In Hair, co-diretto assieme al collega Sulkis, Carpenter narra le grottesche disavventure tricologiche di un uomo di mezza età che, per far fronte ad un principio di calvizie, si affida ad una terapia anti-caduta sperimentale. Dopo un iniziale entusiasmo per il successo del trattamento, come per una morbosa legge del contrappasso, i capelli cominceranno a crescergli a dismisura, mentre in Eye, la storia finale, un giocatore di baseball che perde un occhio in un incidente stradale, noterà su di sé gli strani effetti di un trapianto singolare…

Nel finale dell’episodio-contenitore L’Obitorio, il bizzarro e sboccato coroner interpretato da Carpenter si adagia su di un tavolo da dissezione, rivelandosi essere un morto vivente racconta-storie alla Zio Tibia … Giusto in tempo per essere sottoposto alla propria autopsia (!).

Allegramente grottesco e coscientemente “granguignolesco”, Body Bags vede un variopinto cast artistico coinvolto nei vari racconti del terrore: dal personaggio del sinistro ma simpatico narratore impersonato da Carpenter, all’amico regista Tobe Hooper e Tom Arnold nei panni di due medici legali (addetti all’autopsia del collega nel beffardo quanto inquietante finale), Mark Hamill (assurto alla celebrità nei panni del Luke Skywalker della prima, storica trilogia di Star Wars), Stacy Keach (in seguito nei panni dell’ideologo neonazista in American History X), la cantante del gruppo punk rock dei Blondie, Deborah Harry (già inquietante e depravata dark lady nel Videodrome di Cronenberg), e altri ancora.

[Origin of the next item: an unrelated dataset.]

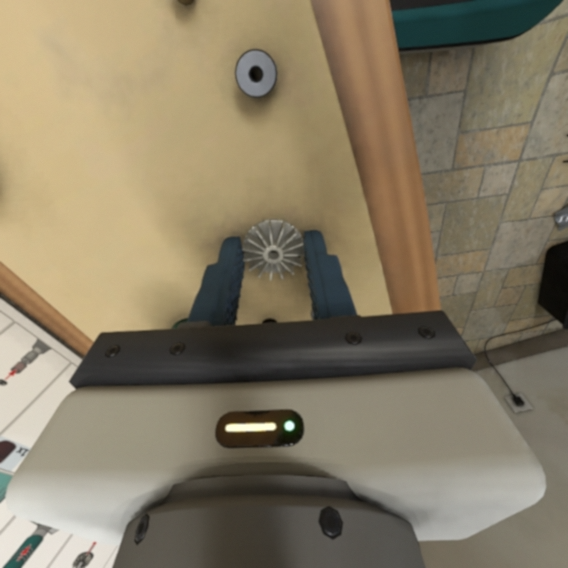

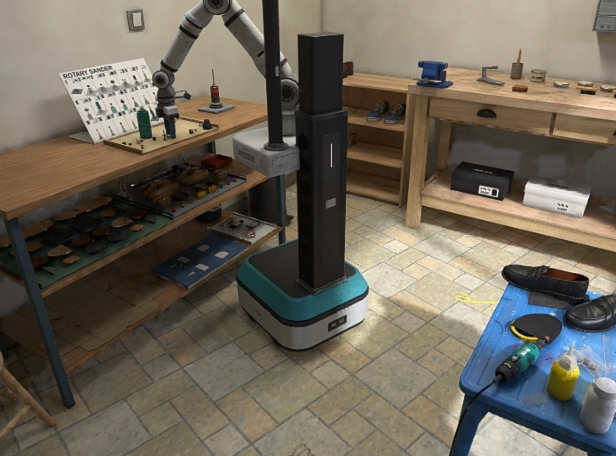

La Showtime, l’emittente televisiva addetta alla produzione del film, con atteggiamento ben poco serio e coerente decise tuttavia di ritirarsi dal progetto prima ancora che iniziassero le riprese. Portando così Carpenter e colleghi a fare gioco di squadra per stare a galla e a cercare di convincere i produttori a mandare in onda almeno Body Bags come episodio-pilota di quella che avrebbe dovuto essere una nuova ed originale serie di film horror a episodi.  Purtroppo, dato lo scarso successo ed il relativo esangue indice di ascolti, la serie non andò oltre il suo primo (ed ultimo) episodio: se John Carpenter è ormai da tempo un autore troppo estremo e sgradito per le “grandi” case di produzione cinematografiche, in questo periodo non può certo trovare terreno fertile nelle produzioni televisive (delle quali aveva già espresso un personale parere in Essi Vivono…).

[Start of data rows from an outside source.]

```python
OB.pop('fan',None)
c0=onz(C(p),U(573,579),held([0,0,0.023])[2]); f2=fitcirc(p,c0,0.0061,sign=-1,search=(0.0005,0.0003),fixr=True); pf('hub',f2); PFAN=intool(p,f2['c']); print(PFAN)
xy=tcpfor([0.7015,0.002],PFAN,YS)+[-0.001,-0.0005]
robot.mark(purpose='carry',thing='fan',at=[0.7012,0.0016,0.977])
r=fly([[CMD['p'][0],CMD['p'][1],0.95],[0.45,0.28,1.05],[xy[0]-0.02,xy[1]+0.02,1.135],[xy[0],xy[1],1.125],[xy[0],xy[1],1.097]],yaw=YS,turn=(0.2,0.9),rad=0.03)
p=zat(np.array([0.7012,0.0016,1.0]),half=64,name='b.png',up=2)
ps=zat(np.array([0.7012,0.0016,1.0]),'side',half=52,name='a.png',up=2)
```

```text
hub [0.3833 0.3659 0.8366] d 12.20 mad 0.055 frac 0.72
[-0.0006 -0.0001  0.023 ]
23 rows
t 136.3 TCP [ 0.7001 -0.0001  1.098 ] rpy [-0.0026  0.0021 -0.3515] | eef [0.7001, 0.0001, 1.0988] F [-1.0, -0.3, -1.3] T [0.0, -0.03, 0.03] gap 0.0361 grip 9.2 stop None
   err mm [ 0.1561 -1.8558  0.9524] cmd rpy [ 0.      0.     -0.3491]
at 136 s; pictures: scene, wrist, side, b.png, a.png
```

Si dovrà infatti attendere il 2005 e l’innovativo esperimento della serie Masters Of Horror perché l’autore possa tornare a “mietere vittime” anche sul piccolo schermo.

(continua…)

 

NOTE

[I] Cfr. Giulia d’Agnolo Vallan, Lo spiraglio nella nebbia, in Lost Highway: John Carpenter, Film TV n.23, giugno 2018.

[II] Cfr. Michele Caricola, Grosso guaio a Chinatown. Il nuovo antieroe di Carpenter, in AA.VV., John Carpenter. L’antieroe del cinema americano, Weird Books, Roma 2020, p.123 e segg.

[III] Cfr. Aldo Tagliaferri, Il Taoismo, Newton & Compton, Roma 1996.

[IV]  Ancora una volta il cinema di Carpenter dovette fare i conti con una spietata concorrenza, vista la contemporanea uscita nelle sale di titoli sfracella-incassi come Aliens – Scontro Finale di James Cameron, seguito pirotecnico e fracassone dell’agghiacciante capostipite girato da Ridley Scott, e soprattutto di Top Gun con Tom Cruise, manifesto di certo becero ed edonista “superomismo” yankee di quegli anni, e la cui regia, incredibilmente, venne inizialmente commissionata dalla Twentieth Century Fox proprio a John Carpenter (il quale, chissà perché, rifiutò senza problemi!), e in seguito a Tony Scott, fratello di Ridley (NdA).

[V] Ennesimo omaggio di Carpenter all’amato Lovecraft e al suo celebre romanzo At the Mountains of Madness Le Montagne della Follia (1936), in cui uno dei coprotagonisti porta il cognome di Danforth (NdA).

[VI] Un probabile omaggio al celebre fisico britannico Paul Adrien Maurice Dirac (1902-1984) (NdA).

[VII] Composta dagli storici La notte dei morti viventi (Night of the living dead, 1968), Zombi (Dawn of the dead, 1978) e Il giorno degli zombi (Day of the Dead, 1985) (NdA).

[VIII] AA.VV., Essi Vivono, in Ritorno al futuro. La fantascienza in 201 film, Demetra, Verona 1998, p.54.